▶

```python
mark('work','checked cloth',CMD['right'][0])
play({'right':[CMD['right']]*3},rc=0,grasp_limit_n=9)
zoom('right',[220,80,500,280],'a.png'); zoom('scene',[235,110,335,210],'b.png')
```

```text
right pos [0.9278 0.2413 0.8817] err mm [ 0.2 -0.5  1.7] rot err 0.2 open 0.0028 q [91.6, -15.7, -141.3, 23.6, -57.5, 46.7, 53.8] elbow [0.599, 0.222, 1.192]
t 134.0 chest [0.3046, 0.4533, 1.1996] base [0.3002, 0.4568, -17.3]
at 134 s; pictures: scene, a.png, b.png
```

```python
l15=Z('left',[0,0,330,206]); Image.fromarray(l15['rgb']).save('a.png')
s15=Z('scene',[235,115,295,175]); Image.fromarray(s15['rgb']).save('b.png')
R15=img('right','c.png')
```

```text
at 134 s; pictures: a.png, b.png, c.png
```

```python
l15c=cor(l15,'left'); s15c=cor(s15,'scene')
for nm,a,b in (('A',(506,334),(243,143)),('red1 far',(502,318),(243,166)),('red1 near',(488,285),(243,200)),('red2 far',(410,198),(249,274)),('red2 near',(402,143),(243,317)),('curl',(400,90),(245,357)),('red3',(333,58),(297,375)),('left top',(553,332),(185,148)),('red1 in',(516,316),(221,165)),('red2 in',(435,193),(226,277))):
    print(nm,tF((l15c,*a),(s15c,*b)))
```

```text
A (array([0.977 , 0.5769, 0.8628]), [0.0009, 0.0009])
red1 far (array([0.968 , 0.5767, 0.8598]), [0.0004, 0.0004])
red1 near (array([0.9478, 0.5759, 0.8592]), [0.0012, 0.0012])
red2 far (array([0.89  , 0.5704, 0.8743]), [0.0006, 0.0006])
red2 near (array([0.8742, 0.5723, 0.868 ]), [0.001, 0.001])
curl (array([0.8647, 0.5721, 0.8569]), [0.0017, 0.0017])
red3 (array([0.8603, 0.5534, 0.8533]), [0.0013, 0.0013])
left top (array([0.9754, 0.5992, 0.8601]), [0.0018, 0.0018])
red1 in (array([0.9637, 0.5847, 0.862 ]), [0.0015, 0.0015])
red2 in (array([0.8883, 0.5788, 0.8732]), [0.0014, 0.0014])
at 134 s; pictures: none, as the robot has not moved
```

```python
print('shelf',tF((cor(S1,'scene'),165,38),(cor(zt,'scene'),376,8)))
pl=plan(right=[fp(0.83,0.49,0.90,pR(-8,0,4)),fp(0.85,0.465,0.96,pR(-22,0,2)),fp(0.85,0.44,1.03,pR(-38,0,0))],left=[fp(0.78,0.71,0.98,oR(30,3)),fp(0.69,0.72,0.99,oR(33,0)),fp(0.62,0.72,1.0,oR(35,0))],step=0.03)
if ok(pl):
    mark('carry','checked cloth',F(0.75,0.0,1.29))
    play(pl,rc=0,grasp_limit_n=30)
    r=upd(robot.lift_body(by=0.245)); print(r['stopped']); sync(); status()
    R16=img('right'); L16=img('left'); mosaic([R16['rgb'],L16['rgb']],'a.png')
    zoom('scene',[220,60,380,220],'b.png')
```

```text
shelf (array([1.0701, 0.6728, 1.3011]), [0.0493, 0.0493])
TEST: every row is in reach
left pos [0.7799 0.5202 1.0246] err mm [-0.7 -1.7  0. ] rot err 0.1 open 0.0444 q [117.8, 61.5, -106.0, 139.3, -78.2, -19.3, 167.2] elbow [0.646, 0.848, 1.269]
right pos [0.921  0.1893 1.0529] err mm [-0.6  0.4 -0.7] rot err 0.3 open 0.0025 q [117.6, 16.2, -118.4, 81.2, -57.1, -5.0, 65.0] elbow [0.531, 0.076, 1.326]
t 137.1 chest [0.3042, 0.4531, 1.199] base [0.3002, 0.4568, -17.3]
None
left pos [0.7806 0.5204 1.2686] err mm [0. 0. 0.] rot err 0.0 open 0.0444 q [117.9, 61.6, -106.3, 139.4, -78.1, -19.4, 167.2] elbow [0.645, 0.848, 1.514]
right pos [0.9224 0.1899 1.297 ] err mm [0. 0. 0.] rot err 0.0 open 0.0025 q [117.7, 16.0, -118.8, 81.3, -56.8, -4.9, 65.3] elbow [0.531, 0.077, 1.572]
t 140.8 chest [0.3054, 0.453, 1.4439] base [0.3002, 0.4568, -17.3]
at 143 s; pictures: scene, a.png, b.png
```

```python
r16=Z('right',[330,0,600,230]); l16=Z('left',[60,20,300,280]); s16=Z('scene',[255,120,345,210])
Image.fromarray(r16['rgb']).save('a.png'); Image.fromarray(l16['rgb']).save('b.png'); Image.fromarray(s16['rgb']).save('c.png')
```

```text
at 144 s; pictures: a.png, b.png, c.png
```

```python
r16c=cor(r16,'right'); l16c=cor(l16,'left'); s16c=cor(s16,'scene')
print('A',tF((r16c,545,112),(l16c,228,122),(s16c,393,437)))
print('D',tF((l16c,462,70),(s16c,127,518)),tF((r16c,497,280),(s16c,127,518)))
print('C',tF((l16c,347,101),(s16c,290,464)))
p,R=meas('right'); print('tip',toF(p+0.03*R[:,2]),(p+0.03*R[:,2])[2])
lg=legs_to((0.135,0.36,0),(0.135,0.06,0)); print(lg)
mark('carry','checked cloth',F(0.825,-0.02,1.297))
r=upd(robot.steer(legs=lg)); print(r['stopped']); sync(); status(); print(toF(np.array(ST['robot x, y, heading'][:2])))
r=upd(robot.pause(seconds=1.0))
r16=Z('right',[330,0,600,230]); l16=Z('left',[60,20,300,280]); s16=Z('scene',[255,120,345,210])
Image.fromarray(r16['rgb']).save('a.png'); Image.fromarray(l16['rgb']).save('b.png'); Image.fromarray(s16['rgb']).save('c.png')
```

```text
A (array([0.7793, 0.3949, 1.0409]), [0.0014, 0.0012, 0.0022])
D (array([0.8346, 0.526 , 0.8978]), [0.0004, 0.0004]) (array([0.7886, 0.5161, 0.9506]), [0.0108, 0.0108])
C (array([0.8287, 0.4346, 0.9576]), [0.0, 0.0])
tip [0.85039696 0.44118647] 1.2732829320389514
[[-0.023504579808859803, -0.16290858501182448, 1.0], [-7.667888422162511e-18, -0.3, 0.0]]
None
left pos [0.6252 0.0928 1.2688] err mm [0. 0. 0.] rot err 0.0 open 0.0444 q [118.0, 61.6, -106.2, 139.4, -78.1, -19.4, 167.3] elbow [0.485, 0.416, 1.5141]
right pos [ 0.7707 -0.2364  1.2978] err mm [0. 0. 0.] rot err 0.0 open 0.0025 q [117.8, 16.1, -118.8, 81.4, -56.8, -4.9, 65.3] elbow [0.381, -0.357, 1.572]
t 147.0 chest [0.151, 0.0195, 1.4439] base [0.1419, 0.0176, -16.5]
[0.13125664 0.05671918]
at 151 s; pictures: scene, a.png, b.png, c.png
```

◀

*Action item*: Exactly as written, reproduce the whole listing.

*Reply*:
```python
mark('work','checked cloth',CMD['right'][0])
play({'right':[CMD['right']]*3},rc=0,grasp_limit_n=9)
zoom('right',[220,80,500,280],'a.png'); zoom('scene',[235,110,335,210],'b.png')
```

```text
right pos [0.9278 0.2413 0.8817] err mm [ 0.2 -0.5  1.7] rot err 0.2 open 0.0028 q [91.6, -15.7, -141.3, 23.6, -57.5, 46.7, 53.8] elbow [0.599, 0.222, 1.192]
t 134.0 chest [0.3046, 0.4533, 1.1996] base [0.3002, 0.4568, -17.3]
at 134 s; pictures: scene, a.png, b.png
```

```python
l15=Z('left',[0,0,330,206]); Image.fromarray(l15['rgb']).save('a.png')
s15=Z('scene',[235,115,295,175]); Image.fromarray(s15['rgb']).save('b.png')
R15=img('right','c.png')
```

```text
at 134 s; pictures: a.png, b.png, c.png
```

```python
l15c=cor(l15,'left'); s15c=cor(s15,'scene')
for nm,a,b in (('A',(506,334),(243,143)),('red1 far',(502,318),(243,166)),('red1 near',(488,285),(243,200)),('red2 far',(410,198),(249,274)),('red2 near',(402,143),(243,317)),('curl',(400,90),(245,357)),('red3',(333,58),(297,375)),('left top',(553,332),(185,148)),('red1 in',(516,316),(221,165)),('red2 in',(435,193),(226,277))):
    print(nm,tF((l15c,*a),(s15c,*b)))
```

```text
A (array([0.977 , 0.5769, 0.8628]), [0.0009, 0.0009])
red1 far (array([0.968 , 0.5767, 0.8598]), [0.0004, 0.0004])
red1 near (array([0.9478, 0.5759, 0.8592]), [0.0012, 0.0012])
red2 far (array([0.89  , 0.5704, 0.8743]), [0.0006, 0.0006])
red2 near (array([0.8742, 0.5723, 0.868 ]), [0.001, 0.001])
curl (array([0.8647, 0.5721, 0.8569]), [0.0017, 0.0017])
red3 (array([0.8603, 0.5534, 0.8533]), [0.0013, 0.0013])
left top (array([0.9754, 0.5992, 0.8601]), [0.0018, 0.0018])
red1 in (array([0.9637, 0.5847, 0.862 ]), [0.0015, 0.0015])
red2 in (array([0.8883, 0.5788, 0.8732]), [0.0014, 0.0014])
at 134 s; pictures: none, as the robot has not moved
```

```python
print('shelf',tF((cor(S1,'scene'),165,38),(cor(zt,'scene'),376,8)))
pl=plan(right=[fp(0.83,0.49,0.90,pR(-8,0,4)),fp(0.85,0.465,0.96,pR(-22,0,2)),fp(0.85,0.44,1.03,pR(-38,0,0))],left=[fp(0.78,0.71,0.98,oR(30,3)),fp(0.69,0.72,0.99,oR(33,0)),fp(0.62,0.72,1.0,oR(35,0))],step=0.03)
if ok(pl):
    mark('carry','checked cloth',F(0.75,0.0,1.29))
    play(pl,rc=0,grasp_limit_n=30)
    r=upd(robot.lift_body(by=0.245)); print(r['stopped']); sync(); status()
    R16=img('right'); L16=img('left'); mosaic([R16['rgb'],L16['rgb']],'a.png')
    zoom('scene',[220,60,380,220],'b.png')
```

```text
shelf (array([1.0701, 0.6728, 1.3011]), [0.0493, 0.0493])
TEST: every row is in reach
left pos [0.7799 0.5202 1.0246] err mm [-0.7 -1.7  0. ] rot err 0.1 open 0.0444 q [117.8, 61.5, -106.0, 139.3, -78.2, -19.3, 167.2] elbow [0.646, 0.848, 1.269]
right pos [0.921  0.1893 1.0529] err mm [-0.6  0.4 -0.7] rot err 0.3 open 0.0025 q [117.6, 16.2, -118.4, 81.2, -57.1, -5.0, 65.0] elbow [0.531, 0.076, 1.326]
t 137.1 chest [0.3042, 0.4531, 1.199] base [0.3002, 0.4568, -17.3]
None
left pos [0.7806 0.5204 1.2686] err mm [0. 0. 0.] rot err 0.0 open 0.0444 q [117.9, 61.6, -106.3, 139.4, -78.1, -19.4, 167.2] elbow [0.645, 0.848, 1.514]
right pos [0.9224 0.1899 1.297 ] err mm [0. 0. 0.] rot err 0.0 open 0.0025 q [117.7, 16.0, -118.8, 81.3, -56.8, -4.9, 65.3] elbow [0.531, 0.077, 1.572]
t 140.8 chest [0.3054, 0.453, 1.4439] base [0.3002, 0.4568, -17.3]
at 143 s; pictures: scene, a.png, b.png
```

```python
r16=Z('right',[330,0,600,230]); l16=Z('left',[60,20,300,280]); s16=Z('scene',[255,120,345,210])
Image.fromarray(r16['rgb']).save('a.png'); Image.fromarray(l16['rgb']).save('b.png'); Image.fromarray(s16['rgb']).save('c.png')
```

```text
at 144 s; pictures: a.png, b.png, c.png
```

```python
r16c=cor(r16,'right'); l16c=cor(l16,'left'); s16c=cor(s16,'scene')
print('A',tF((r16c,545,112),(l16c,228,122),(s16c,393,437)))
print('D',tF((l16c,462,70),(s16c,127,518)),tF((r16c,497,280),(s16c,127,518)))
print('C',tF((l16c,347,101),(s16c,290,464)))
p,R=meas('right'); print('tip',toF(p+0.03*R[:,2]),(p+0.03*R[:,2])[2])
lg=legs_to((0.135,0.36,0),(0.135,0.06,0)); print(lg)
mark('carry','checked cloth',F(0.825,-0.02,1.297))
r=upd(robot.steer(legs=lg)); print(r['stopped']); sync(); status(); print(toF(np.array(ST['robot x, y, heading'][:2])))
r=upd(robot.pause(seconds=1.0))
r16=Z('right',[330,0,600,230]); l16=Z('left',[60,20,300,280]); s16=Z('scene',[255,120,345,210])
Image.fromarray(r16['rgb']).save('a.png'); Image.fromarray(l16['rgb']).save('b.png'); Image.fromarray(s16['rgb']).save('c.png')
```

```text
A (array([0.7793, 0.3949, 1.0409]), [0.0014, 0.0012, 0.0022])
D (array([0.8346, 0.526 , 0.8978]), [0.0004, 0.0004]) (array([0.7886, 0.5161, 0.9506]), [0.0108, 0.0108])
C (array([0.8287, 0.4346, 0.9576]), [0.0, 0.0])
tip [0.85039696 0.44118647] 1.2732829320389514
[[-0.023504579808859803, -0.16290858501182448, 1.0], [-7.667888422162511e-18, -0.3, 0.0]]
None
left pos [0.6252 0.0928 1.2688] err mm [0. 0. 0.] rot err 0.0 open 0.0444 q [118.0, 61.6, -106.2, 139.4, -78.1, -19.4, 167.3] elbow [0.485, 0.416, 1.5141]
right pos [ 0.7707 -0.2364  1.2978] err mm [0. 0. 0.] rot err 0.0 open 0.0025 q [117.8, 16.1, -118.8, 81.4, -56.8, -4.9, 65.3] elbow [0.381, -0.357, 1.572]
t 147.0 chest [0.151, 0.0195, 1.4439] base [0.1419, 0.0176, -16.5]
[0.13125664 0.05671918]
at 151 s; pictures: scene, a.png, b.png, c.png
```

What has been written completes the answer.